A striking debut leads the pack through a second long year of pandemic

Katherine Priddy’s debut album came out in the summer, and it’s remained a high point for the rest of the year as 2021 plays out to the sombre drums and drones of resurgent pandemic warnings, fresh lockdowns, closed venues, silenced auditoriums. Her last gig of the year was at St Pancras Old Church on 16th December.

I intended to be there, but Omicron infection rates ballooned to the point that going anywhere seemed no longer possible. Hello, and goodbye, to 2021.

So I’m here at home again, hunkering down, listening to the songs from The Eternal Rocks Beneath, astonished again at their maturity and insight, the memorability of the imagery, and the assurance and capability of her performances. Check out her new video for the song “Eurydice”, its stern message of Don’t Look Back flashing like a warning sign at the mouth of the darkest cave, the song stacked with big choruses and an epic, big-ballad reach as she finds and brings out the compelling human story embedded within the myth.

Despite this second long year of pandemic, folk music had a strong showing in terms of album releases, with the return of Spell Songs, featuring a range of Scottish folk talents (Karine Polwart, Julie Fowlis, Kris Drever among them) and Seckou Keita setting Robert MacFarlane’s poems to music.
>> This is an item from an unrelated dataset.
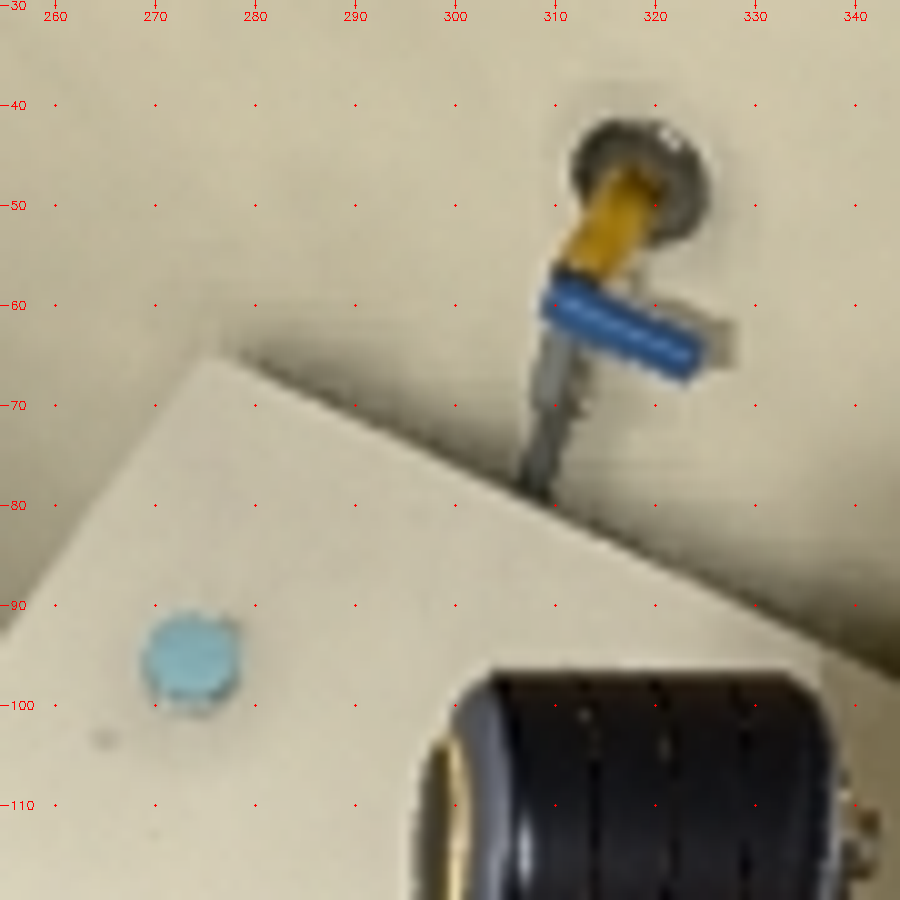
Rhythms of Migration includes Seckou’s musical partner, harpist Catrin Finch, among an instrumental line up creating this compelling musical journey, while among the duos, Seckou Keita reunited with Cuban pianist Omar Sosa for the mellifluous lockdown collaboration Suba, Hannah James and Toby Kuhn delivered beguiling instrumental magic on Sleeping Spirals, and Boden got it together with Spiers to renew their acquaintance for Fallow Ground.

As for the solo highlights, Piers Faccini’s Shapes of the Fall was packed with intensity and variety, Josienne Clarke’s A Small Unknowable Thing excelled in condensed candour, arttistic assertion and gleefully scuzzy electric guitar, and Irish folk welcomed a distinct new talent in John Francis Flynn, whose debut, I Would Not Live Always, is on the excellent River Lea imprint on Rough Trade.
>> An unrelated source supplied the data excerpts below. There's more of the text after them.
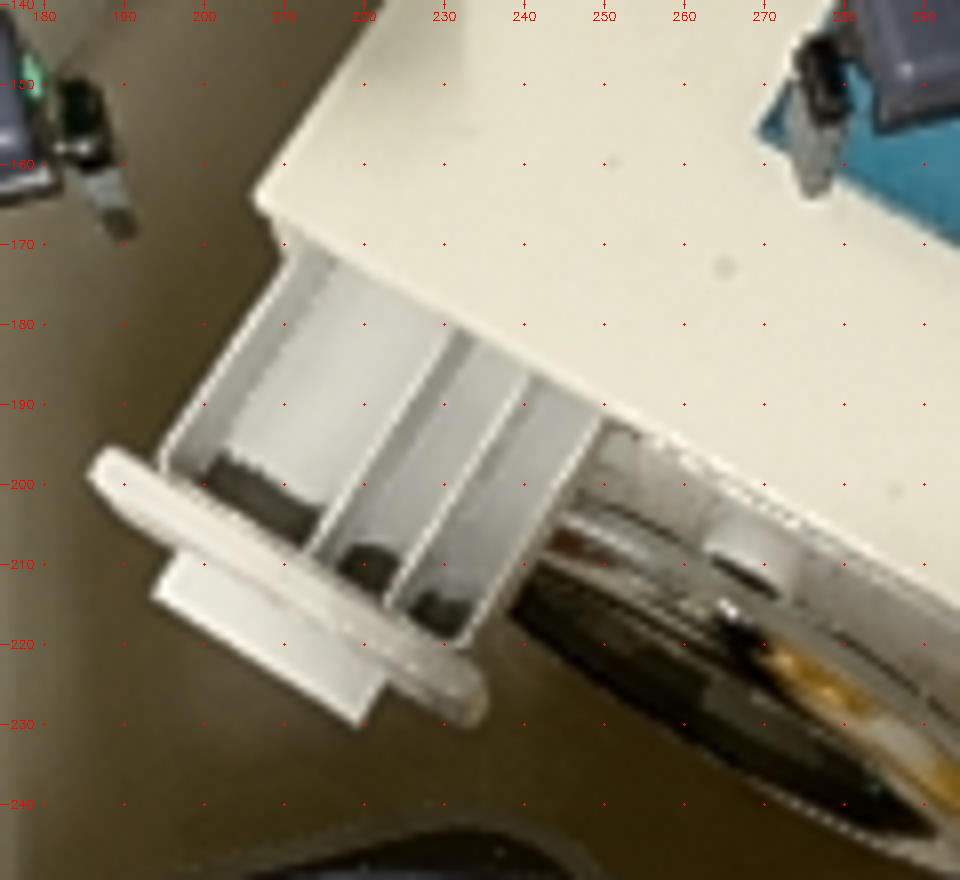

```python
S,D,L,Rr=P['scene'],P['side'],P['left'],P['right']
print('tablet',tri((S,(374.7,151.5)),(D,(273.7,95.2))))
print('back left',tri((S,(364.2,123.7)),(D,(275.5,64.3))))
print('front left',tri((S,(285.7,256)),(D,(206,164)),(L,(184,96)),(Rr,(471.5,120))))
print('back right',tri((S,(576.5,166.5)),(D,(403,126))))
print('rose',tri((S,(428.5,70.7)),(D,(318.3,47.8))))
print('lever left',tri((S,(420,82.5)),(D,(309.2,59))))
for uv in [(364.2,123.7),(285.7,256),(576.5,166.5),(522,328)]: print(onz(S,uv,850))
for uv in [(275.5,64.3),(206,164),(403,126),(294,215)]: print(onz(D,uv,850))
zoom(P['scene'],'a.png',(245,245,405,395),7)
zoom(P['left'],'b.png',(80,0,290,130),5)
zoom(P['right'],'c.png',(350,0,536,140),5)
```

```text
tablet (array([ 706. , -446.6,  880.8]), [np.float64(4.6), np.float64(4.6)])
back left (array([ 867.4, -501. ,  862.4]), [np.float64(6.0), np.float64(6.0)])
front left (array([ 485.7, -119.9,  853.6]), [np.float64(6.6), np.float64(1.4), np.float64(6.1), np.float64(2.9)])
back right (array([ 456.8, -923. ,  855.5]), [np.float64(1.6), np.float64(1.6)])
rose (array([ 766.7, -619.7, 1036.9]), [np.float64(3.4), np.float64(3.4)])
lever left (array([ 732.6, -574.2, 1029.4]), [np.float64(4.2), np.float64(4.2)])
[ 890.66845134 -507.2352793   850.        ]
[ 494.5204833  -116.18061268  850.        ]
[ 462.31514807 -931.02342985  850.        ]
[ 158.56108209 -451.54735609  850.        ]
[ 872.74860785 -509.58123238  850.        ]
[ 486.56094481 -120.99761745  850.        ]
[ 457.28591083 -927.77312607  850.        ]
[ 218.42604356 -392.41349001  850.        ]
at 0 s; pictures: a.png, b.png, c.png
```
Two More Essential Albums of 2021

Spell Songs II – Various artists

Suba – Omar Sosa and Seckou Keita

Musical Experiences of the Year

Bob Dylan’s Shadow Kingdom. A noir, monochrome setting from director Alma Har’el for the Bard of Hibbing’s re-visioning of songs from across his career, appearing then disappearing forever like a bubble of hallucinogenic poetic gas on the internet.

Justin Adams and Mauro Durante, The Green Note, London Monday, 25 October. A brilliant, intimate showcase for Still Moving, from the stellar British guitarist and instrumental king-pin of southern Italy’s Canzoniere Grecanico Salentino.

Track of the Year

The chorus of Abba's 'Keep an Eye on Dan' is still going around my head.